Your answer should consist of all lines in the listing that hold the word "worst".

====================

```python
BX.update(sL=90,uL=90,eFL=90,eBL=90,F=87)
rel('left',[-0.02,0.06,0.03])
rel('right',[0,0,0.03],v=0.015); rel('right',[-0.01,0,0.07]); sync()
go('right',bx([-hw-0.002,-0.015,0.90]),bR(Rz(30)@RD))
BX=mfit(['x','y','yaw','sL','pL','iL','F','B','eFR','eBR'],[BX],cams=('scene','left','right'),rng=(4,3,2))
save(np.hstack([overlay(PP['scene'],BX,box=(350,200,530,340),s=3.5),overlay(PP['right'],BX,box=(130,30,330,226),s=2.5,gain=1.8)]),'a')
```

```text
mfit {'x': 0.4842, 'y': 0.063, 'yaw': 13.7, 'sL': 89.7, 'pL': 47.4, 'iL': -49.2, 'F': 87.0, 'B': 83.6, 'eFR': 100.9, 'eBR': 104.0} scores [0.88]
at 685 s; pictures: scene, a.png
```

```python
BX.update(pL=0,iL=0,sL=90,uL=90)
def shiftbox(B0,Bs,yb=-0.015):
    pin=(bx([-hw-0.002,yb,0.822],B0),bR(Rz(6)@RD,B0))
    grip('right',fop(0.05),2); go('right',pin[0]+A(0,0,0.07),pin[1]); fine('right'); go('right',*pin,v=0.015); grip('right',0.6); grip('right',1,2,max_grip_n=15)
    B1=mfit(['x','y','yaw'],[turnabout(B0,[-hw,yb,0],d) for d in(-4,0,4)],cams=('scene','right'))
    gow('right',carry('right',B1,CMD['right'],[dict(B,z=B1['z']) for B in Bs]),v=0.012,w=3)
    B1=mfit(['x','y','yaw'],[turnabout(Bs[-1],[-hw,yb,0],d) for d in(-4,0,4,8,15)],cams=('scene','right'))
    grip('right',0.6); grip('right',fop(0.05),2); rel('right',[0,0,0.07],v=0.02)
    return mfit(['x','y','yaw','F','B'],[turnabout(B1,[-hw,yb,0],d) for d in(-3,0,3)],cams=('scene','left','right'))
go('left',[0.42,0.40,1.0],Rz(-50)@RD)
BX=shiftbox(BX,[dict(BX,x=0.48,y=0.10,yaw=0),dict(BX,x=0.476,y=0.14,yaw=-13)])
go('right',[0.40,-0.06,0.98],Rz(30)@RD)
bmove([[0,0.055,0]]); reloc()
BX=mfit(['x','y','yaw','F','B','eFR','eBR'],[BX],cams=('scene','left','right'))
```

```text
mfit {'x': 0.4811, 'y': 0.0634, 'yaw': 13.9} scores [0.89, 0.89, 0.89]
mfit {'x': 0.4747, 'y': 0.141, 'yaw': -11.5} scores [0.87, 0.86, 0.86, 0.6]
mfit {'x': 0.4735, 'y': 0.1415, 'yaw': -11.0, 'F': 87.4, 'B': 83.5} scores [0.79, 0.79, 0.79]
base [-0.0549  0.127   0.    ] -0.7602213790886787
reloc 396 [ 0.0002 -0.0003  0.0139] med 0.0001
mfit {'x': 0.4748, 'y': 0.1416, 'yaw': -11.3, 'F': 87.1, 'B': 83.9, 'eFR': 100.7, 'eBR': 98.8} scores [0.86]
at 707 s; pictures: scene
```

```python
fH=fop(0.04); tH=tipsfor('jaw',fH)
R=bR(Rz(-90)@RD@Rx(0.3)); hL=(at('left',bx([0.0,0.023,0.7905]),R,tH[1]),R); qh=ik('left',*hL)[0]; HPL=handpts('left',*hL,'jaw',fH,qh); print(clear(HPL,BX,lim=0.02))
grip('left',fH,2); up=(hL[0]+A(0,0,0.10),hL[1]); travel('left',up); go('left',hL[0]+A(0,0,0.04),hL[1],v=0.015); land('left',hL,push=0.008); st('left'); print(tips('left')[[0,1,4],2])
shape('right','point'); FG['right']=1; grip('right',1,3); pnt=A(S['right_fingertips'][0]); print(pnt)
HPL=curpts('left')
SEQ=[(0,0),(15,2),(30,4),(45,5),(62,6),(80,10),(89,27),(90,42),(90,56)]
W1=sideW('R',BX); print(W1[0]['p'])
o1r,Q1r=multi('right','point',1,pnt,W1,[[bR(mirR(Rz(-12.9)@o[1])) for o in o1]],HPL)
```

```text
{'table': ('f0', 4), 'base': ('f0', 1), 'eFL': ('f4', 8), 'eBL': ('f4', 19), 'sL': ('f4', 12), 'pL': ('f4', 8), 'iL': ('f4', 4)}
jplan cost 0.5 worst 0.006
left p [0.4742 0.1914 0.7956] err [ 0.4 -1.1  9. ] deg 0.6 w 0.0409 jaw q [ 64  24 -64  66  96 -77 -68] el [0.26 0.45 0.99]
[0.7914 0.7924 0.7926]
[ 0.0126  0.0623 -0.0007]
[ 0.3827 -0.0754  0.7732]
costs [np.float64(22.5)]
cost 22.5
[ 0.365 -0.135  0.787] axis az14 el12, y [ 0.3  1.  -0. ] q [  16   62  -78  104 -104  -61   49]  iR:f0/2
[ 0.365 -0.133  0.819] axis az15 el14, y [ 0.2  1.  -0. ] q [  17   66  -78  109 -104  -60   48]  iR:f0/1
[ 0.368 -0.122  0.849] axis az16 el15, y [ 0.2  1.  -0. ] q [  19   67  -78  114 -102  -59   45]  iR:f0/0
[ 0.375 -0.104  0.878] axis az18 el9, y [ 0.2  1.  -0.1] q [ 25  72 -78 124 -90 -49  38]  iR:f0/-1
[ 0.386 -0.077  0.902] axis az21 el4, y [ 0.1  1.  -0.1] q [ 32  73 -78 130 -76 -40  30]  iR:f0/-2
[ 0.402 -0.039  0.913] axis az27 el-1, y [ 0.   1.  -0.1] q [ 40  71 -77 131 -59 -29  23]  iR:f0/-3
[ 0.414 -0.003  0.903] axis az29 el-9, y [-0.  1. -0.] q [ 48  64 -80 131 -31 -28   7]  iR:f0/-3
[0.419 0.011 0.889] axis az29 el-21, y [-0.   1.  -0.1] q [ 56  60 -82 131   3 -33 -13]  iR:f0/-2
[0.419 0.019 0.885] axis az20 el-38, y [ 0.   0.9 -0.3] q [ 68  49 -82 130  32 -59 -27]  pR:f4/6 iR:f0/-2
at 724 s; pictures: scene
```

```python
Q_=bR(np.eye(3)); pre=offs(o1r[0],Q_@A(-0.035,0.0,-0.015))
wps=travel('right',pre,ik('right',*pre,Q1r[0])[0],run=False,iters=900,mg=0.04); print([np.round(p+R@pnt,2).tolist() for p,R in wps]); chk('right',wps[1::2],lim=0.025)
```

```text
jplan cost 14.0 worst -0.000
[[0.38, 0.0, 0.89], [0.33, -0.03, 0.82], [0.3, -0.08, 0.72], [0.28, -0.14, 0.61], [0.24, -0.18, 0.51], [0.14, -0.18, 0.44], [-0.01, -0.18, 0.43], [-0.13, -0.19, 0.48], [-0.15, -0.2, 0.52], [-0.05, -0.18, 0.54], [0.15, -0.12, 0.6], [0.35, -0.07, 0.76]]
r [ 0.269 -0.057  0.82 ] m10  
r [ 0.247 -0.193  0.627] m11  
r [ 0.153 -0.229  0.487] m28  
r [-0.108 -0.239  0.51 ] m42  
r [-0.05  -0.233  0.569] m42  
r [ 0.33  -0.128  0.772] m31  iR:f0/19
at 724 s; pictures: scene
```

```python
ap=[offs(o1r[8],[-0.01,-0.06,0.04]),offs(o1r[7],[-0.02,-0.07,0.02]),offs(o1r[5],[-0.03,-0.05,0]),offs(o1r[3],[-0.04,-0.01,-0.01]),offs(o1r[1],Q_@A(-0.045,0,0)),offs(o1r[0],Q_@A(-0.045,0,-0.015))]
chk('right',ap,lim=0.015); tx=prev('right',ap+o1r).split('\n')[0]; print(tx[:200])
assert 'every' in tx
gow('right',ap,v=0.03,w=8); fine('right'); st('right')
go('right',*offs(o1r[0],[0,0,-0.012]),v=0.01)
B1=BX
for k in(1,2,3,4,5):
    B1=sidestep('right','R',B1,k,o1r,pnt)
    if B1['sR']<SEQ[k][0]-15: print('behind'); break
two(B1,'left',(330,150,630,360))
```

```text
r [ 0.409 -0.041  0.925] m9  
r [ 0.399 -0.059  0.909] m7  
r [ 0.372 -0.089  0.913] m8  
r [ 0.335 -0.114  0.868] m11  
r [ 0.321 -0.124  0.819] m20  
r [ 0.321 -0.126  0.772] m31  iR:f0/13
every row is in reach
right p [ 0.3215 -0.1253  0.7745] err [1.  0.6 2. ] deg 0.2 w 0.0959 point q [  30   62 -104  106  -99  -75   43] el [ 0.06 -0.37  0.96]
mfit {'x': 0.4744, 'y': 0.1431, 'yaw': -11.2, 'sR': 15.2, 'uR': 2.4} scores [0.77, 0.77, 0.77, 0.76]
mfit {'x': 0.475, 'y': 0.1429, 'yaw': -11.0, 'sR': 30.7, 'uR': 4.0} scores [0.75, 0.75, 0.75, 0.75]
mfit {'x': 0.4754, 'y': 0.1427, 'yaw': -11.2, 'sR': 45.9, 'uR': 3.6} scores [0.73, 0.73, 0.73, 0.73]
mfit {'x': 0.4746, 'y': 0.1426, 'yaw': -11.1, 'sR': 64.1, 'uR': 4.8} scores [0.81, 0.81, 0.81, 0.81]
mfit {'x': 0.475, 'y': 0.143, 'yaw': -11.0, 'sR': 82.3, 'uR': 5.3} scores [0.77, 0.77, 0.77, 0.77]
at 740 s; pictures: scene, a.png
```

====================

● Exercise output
jplan cost 0.5 worst 0.006
jplan cost 14.0 worst -0.000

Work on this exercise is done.